Puntualmente seguí el consejo de hidratarme dándole tragos pequeños al agua que llevaba –el cuerpo no se da cuenta en esas condiciones que se está deshidratando, hasta que es demasiado tarde-; caminar a un paso más lento de que mis piernas me permiten, para no acabar conmigo mismo; no detenerme mucho en esos pequeños descansos que damos a fin de continuar; y el más importante de todos, escucharme y conocerme a mí mismo, uno es el único que sabe si esto de conocernos a nosotros mismos nos alegra, o nos termina por inundar de miedo.
Después de todo, logré ascender el primer punto, y luego de eso -de darme cuenta que sí podía-, continué el resto del camino usando lo que había aprendido para seguir; conociendo mis límites para poco a poco romperlos.
¡Vaya lección de vida!, tener que destrozarnos por completo, físicamente, para poder armarnos por completo, espiritualmente.
Después de un viaje a la montaña -a más de 4 mil metros sobre el nivel del mar, en condiciones que podrían hacernos ver como que todo está en contra nuestra-, al llegar a casa, nada es igual. El aire y la sabiduría de la montaña vuelven con nosotros, nos acompañan de regreso.
La analogía de la montaña y el ascenso, es algo que nos persigue en nuestro caminar diario; y la vida, la vida sin duda alguna es un viaje, aunque a veces no nos demos cuenta de ello.
Un viaje que requiere paciencia, esfuerzo y fe; un viaje que ascendemos en ocasiones muriéndonos de miedo, pero no nos morimos en serio, sólo sentimos como si lo hiciéramos; un viaje que llega a frustrarnos cuando perdemos el rumbo o se nos acaba el aire; un viaje que en ocasiones necesitamos pausar, para recuperar la fuerza de seguir, no para estancarnos hasta que nos devoren los gusanos.
En el ascenso de la montaña, nosotros subimos a nuestro propio ritmo, compitiendo con solamente con nosotros mismos; en el ascenso de la montaña es importante conocernos, para romper -al momento que necesitemos hacerlo- aquellos techos de cristal que nos mantienen prisioneros, ahogados entre miedo, para despertar aquel gigante que permanece dormido.
El viaje no termina, aunque pensemos lo contrario, siempre habrá otro punto que debemos trazar, otro recorrido que tenemos que enfrentar, un sendero que no conocíamos, otra subida o bajada entre suelo resbaloso o tierra firme; otro viaje que nos lleve arriba o debajo de donde nos encontrábamos.
No es malo estar arriba o debajo de donde nos encontrábamos antes; con escarcha en las manos o siendo acariciado por un brazo del sol; sólo son lugares diferentes y tenemos que aprender a vivir con ello.
Lo importante de vivir es seguir caminando.
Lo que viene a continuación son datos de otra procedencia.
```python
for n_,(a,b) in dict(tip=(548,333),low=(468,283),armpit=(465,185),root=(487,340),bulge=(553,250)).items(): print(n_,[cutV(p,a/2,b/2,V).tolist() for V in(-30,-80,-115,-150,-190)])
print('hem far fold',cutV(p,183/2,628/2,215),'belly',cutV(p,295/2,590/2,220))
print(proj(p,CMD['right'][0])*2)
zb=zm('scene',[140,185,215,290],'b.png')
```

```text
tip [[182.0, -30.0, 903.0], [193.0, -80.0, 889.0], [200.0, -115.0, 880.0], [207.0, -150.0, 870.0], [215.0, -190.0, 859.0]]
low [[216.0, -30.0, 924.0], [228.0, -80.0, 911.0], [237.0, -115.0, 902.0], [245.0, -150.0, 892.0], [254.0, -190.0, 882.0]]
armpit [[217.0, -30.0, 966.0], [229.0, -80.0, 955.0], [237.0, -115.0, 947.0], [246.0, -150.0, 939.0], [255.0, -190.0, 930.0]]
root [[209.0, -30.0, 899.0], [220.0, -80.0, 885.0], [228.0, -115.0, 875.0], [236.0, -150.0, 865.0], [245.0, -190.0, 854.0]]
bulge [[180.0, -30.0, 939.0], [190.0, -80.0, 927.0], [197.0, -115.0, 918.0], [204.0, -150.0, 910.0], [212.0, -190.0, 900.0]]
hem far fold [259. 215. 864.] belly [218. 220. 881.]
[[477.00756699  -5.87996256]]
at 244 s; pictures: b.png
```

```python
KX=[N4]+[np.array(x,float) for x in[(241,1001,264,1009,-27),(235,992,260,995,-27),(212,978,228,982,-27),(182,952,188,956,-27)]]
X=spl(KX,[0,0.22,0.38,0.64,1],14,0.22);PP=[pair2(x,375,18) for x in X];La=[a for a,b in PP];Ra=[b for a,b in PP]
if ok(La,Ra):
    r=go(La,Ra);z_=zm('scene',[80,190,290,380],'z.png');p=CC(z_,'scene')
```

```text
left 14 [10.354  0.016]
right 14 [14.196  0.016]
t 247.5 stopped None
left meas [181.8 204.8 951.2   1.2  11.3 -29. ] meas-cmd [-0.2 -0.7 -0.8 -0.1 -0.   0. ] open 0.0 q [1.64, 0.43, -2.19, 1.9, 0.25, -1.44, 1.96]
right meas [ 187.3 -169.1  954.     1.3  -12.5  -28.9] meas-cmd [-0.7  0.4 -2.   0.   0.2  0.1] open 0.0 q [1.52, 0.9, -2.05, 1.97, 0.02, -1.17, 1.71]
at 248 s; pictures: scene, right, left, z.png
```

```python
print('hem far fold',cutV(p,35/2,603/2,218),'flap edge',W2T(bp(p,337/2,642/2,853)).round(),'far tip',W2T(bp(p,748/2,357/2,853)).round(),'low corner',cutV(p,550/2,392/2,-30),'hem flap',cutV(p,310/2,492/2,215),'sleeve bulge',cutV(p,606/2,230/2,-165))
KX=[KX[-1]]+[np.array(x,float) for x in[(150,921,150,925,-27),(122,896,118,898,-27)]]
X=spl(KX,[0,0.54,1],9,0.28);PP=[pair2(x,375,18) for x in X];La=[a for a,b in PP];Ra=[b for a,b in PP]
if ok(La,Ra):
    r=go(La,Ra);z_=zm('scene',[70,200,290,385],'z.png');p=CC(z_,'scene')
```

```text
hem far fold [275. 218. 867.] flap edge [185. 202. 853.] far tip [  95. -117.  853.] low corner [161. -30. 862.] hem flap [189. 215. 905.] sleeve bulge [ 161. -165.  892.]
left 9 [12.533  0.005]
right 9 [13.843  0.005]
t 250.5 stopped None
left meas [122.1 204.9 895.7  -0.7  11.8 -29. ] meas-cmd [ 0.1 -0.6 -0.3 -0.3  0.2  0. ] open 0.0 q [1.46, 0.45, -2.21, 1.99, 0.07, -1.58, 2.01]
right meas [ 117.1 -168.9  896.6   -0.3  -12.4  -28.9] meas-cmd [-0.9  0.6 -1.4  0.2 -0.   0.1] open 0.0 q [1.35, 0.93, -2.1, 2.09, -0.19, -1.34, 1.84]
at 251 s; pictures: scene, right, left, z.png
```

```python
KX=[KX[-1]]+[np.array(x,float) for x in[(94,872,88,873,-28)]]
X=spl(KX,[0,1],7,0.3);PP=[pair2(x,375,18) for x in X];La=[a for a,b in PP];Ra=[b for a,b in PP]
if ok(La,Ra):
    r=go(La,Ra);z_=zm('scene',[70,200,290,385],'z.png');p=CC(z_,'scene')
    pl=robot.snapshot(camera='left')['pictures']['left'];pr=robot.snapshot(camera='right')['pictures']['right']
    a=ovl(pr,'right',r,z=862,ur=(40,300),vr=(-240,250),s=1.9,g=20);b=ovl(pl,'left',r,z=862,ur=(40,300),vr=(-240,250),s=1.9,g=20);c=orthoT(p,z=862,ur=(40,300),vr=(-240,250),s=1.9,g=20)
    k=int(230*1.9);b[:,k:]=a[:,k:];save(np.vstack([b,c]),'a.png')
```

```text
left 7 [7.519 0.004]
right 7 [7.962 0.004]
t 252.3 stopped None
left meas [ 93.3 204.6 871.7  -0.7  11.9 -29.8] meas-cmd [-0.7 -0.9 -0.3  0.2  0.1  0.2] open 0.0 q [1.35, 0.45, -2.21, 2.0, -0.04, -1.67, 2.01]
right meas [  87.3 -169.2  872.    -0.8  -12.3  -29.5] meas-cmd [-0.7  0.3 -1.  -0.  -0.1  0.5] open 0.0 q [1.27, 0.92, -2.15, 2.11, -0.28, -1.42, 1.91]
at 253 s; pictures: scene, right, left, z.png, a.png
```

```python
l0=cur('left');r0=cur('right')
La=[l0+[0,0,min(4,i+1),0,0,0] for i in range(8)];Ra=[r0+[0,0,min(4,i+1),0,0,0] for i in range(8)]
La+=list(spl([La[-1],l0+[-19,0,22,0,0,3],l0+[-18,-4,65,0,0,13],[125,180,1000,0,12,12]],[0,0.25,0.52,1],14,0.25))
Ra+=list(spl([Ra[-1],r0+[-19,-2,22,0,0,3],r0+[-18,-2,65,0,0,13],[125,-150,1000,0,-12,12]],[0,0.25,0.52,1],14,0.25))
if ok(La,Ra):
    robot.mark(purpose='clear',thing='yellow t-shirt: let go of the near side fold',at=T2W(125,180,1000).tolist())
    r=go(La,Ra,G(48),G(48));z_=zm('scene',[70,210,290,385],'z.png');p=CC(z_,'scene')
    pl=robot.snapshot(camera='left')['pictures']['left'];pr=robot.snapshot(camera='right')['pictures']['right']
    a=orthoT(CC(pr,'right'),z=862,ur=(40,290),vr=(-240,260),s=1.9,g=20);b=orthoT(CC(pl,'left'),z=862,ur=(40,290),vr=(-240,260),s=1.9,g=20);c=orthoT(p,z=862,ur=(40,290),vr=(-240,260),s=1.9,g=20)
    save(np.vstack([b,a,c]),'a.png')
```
Sin que cuente mucho dónde nos encontremos ahora, el viaje no termina, aunque a veces pensemos lo contrario.
Siempre habrá otro punto, otro recorrido, otro sendero, otra montaña, otro destino; hasta que este nano-instante que llamamos vida, se pierda por completo; y aun así, cuando seamos espíritu, seremos espacio y seguiremos el viaje, subiendo la montaña, ascendiendo.